有一段时间,常常,我会沿着一条古旧的胡同,穿越十余户人家,走进喧哗的尘世,随后转而向西,步入那条干枯的小河。我静静地坐在河堤上,看阳光丝丝缕缕地洒落在荒草丛生的河床。这儿没有穿梭的航船,没有潺潺的流水,更没有随着清风游动的鱼儿;只有我、阳光和远处放眼望不到尽头的毫无生机的河床。

来到世上,第一次在静寂的午后独自享受阳光。宽阔的无垠的河床枯草斑驳;两岸的高大的树木光秃秃的,了无生机;落叶铺在地上,厚厚的一层,踏上去软绵绵的。堤坝上一条蜿蜒崎岖的踩得锃亮的小路延伸向远方,少有人走。对岸朦朦胧胧现出稀稀落落的几户人家,看不清人的影子。我静静地看着阳光一刻一刻地变换着角度照下去,毫无声息。

我忽然觉得走进了自由的天地,白天要做的事,要说的话,完全可以不做不说。那些个生的经验和教训从眼前一一闪过,慢慢沉入遥远的记忆。出生,童年,懵懂,追求,爱情,磨折,苦难,经历了一场又一场之后,折叠成一页页粉红色的纸笺,收藏在心底的深处,再也不愿回头咀嚼。阳光一寸又一寸移向西方,西方有什么呢?让阳光这么执著。
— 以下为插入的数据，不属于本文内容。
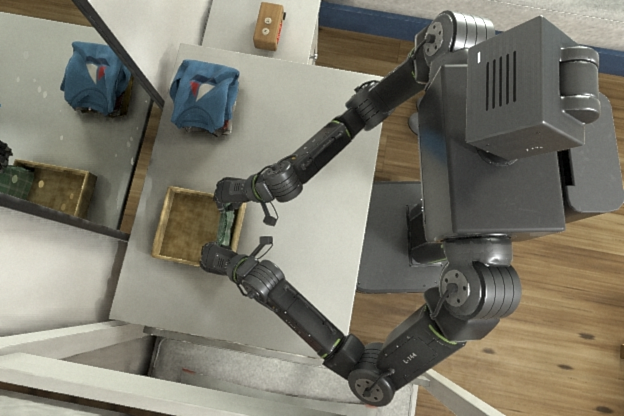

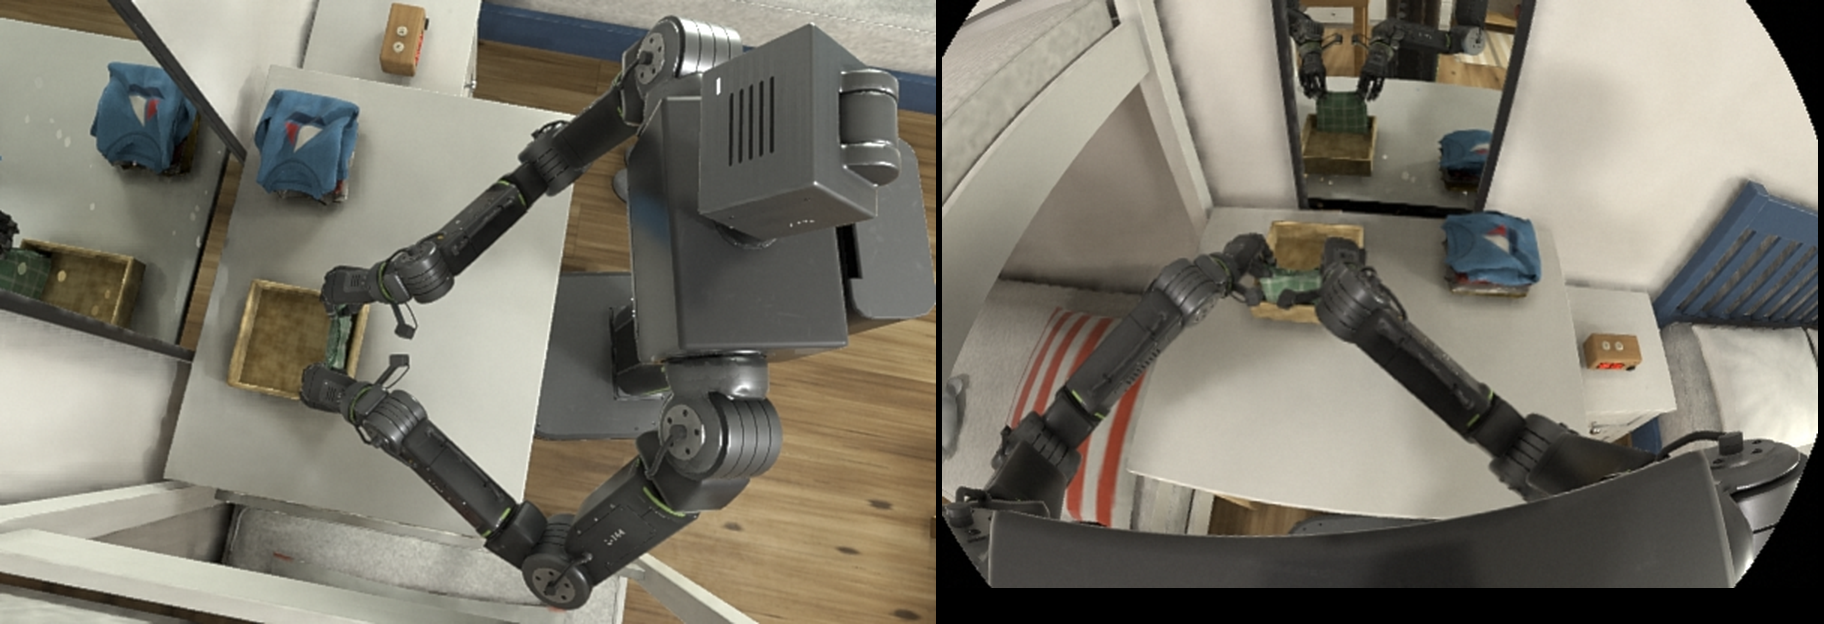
我的视线越过宽绰的河床,越过枯木高耸的河堤,越过放眼望不过边际的农田和农舍,越过连绵的群山,顺着太阳飞舞的方向,落在遥远的深处。那儿有没有理想,有没有希望,有没有魂牵梦绕,有没有跳动的火焰,有没有岁月的沧桑,有没有响着木鱼的寺庙,有没有一个沉睡多年即将大梦初醒的传说……

想起所有的过往岁月,思考着那个亘古不变的永恒命题。人来到世上是否注定就要经受磨难,是否必须完成由生至死的轮回。假如,今天我站在河的此岸;明天,我要不要前往河的彼岸?当此岸以痛苦的方式给了我灵魂的重压,那么,彼岸会不会给我永久的幸福。童年是美好的,没有经历,没有思想,只有无尽的快乐和心喜的期盼;成年的日子是沉甸甸的,有生活的包袱,有梦想的毁灭,有无数个萦绕在心头的责任。那么,我要不要在一个朝阳初升的清爽的日子,远离成年的岁月,重新轮回到五彩斑斓的童年生活?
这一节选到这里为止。